Вилем собирался что-то возразить, но тут заговорил гость:
— Мне хотелось бы записать для жены кое-что из ваших рецептов.
— Не стоит, — заметил Эда. — Раз вы будете нашим депутатом, приезжайте к нам почаще.
— И то правда, — согласился гость. — Но все же я хотел бы знать, на чем жарить линей. Мы с женой их очень любим.
— На гусином сале, — сказал Альбин.
— Вот до этого я бы никогда не додумался, — признался депутат.
Он вытянул ноги и с довольной улыбкой отпил прямо из бутылки.
Вид и запах жарящегося барашка и гурманские разглагольствования Эды раздразнили у всех аппетит. Разговор о еде не умолкал. Каждый предлагал и расхваливал то, что любил сам. Они жевали сочное куриное филе, впивались зубами в гусиные ляжки, обсасывали свиные ребрышки, поджаренные с можжевеловыми ягодами.
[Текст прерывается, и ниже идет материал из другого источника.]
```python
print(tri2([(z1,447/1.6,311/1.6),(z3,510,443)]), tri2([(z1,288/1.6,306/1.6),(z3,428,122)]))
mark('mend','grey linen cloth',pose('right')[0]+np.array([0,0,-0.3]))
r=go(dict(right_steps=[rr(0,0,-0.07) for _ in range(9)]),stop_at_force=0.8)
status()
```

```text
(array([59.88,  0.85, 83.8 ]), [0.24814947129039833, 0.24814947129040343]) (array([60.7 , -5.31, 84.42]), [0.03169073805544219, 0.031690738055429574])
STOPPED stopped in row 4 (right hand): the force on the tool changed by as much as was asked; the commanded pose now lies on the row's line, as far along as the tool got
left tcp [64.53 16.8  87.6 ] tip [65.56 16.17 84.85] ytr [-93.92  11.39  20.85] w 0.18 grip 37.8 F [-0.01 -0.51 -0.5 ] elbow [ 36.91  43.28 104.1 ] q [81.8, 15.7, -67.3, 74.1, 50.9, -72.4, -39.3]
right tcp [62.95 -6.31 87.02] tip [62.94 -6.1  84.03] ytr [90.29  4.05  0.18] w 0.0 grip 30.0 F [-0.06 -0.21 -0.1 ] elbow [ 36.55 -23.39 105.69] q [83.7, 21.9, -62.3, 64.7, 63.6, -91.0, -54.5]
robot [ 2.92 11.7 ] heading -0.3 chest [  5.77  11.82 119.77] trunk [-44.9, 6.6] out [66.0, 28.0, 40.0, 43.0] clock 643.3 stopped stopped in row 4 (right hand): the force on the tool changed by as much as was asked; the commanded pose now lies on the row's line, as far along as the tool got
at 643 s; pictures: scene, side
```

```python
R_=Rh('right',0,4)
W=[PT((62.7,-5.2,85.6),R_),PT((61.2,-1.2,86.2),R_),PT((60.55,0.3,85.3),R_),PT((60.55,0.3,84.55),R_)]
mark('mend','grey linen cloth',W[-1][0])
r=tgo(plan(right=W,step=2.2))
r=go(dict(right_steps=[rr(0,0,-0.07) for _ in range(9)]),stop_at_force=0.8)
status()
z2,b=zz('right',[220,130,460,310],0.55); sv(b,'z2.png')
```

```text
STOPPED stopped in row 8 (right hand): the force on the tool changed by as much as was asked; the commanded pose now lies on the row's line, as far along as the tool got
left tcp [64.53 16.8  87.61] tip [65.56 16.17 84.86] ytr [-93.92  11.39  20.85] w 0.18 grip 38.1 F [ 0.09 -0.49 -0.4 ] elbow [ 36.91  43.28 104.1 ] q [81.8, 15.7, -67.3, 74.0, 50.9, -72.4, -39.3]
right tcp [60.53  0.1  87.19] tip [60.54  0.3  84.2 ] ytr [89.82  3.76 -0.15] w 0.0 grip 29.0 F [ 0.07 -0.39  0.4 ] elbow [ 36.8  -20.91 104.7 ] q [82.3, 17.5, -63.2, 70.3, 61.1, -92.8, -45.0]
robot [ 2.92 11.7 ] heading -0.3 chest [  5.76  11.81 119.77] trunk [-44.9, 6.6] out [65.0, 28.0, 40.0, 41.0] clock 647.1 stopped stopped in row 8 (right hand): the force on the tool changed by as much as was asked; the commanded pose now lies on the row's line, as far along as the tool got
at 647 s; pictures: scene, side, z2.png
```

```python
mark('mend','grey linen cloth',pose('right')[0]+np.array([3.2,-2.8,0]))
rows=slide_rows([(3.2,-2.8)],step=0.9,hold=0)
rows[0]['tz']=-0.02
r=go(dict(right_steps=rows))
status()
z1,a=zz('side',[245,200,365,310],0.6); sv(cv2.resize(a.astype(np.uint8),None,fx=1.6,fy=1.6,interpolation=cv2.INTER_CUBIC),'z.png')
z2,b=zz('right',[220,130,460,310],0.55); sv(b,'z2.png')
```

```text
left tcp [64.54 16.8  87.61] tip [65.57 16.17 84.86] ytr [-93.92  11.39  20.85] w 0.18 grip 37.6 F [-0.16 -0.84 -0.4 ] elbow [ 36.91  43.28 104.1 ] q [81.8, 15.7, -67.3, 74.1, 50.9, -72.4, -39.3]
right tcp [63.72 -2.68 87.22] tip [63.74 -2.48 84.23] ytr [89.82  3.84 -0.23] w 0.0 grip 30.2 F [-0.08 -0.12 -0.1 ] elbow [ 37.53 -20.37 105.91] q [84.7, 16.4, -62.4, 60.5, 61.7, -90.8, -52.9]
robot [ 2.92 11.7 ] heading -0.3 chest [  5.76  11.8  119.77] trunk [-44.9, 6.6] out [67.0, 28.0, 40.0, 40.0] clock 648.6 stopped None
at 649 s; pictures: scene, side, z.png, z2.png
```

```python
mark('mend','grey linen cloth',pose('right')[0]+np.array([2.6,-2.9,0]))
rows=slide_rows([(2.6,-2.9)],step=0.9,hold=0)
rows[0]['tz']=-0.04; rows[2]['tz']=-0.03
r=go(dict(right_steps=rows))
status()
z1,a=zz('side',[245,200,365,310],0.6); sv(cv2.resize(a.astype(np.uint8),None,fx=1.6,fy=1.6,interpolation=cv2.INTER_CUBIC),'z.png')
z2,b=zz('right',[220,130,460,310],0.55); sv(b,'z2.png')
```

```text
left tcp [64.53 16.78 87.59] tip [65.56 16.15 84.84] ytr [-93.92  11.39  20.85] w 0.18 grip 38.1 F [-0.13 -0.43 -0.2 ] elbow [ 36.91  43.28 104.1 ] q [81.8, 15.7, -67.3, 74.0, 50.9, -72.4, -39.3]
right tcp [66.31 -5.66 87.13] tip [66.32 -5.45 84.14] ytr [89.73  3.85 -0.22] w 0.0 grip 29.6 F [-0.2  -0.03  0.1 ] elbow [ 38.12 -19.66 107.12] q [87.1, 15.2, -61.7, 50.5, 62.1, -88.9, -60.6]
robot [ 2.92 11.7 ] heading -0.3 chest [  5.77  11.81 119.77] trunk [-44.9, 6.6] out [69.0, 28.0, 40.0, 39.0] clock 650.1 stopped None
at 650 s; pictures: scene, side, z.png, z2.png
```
Едва съедали одно, сразу же наваливались на другое. Все в меру посолено, поперчено, поджарено, все сочно, хрустит и аппетитно пахнет. Все услаждает. И сколько угощения ни готовил бы гостеприимный хозяин, кладовая оставалась полной.
Они вдыхали запах поджаривающегося барашка, то и дело наливали из бутылок и без конца чокались. Взаимопонимание и дружеские чувства росли и крепли с каждой минутой.
— А еще очень вкусно, если смолоть и смешать мясо косули и свинину, завернуть в капустный лист и тушить в сметанной подливке, — заметил Альбин, сидевший у костра.
— А копченостей ты не добавляешь? — спросил Эда.
— Немножко сала. Тогда подливка приобретает особый вкус, — разъяснил Альбин.
На короткое время наступила тишина. Ее неожиданно нарушил Вилем.
— Капустный лист… — сокрушенно произнес он. — Черт возьми, как только вспомню, что капусты могло бы быть у каждого вдоволь, что горы капусты гниют на полях и никому до этого нет дела, такая злость берет!..
Он умолк. Все переглянулись и, казалось, чего-то ждали.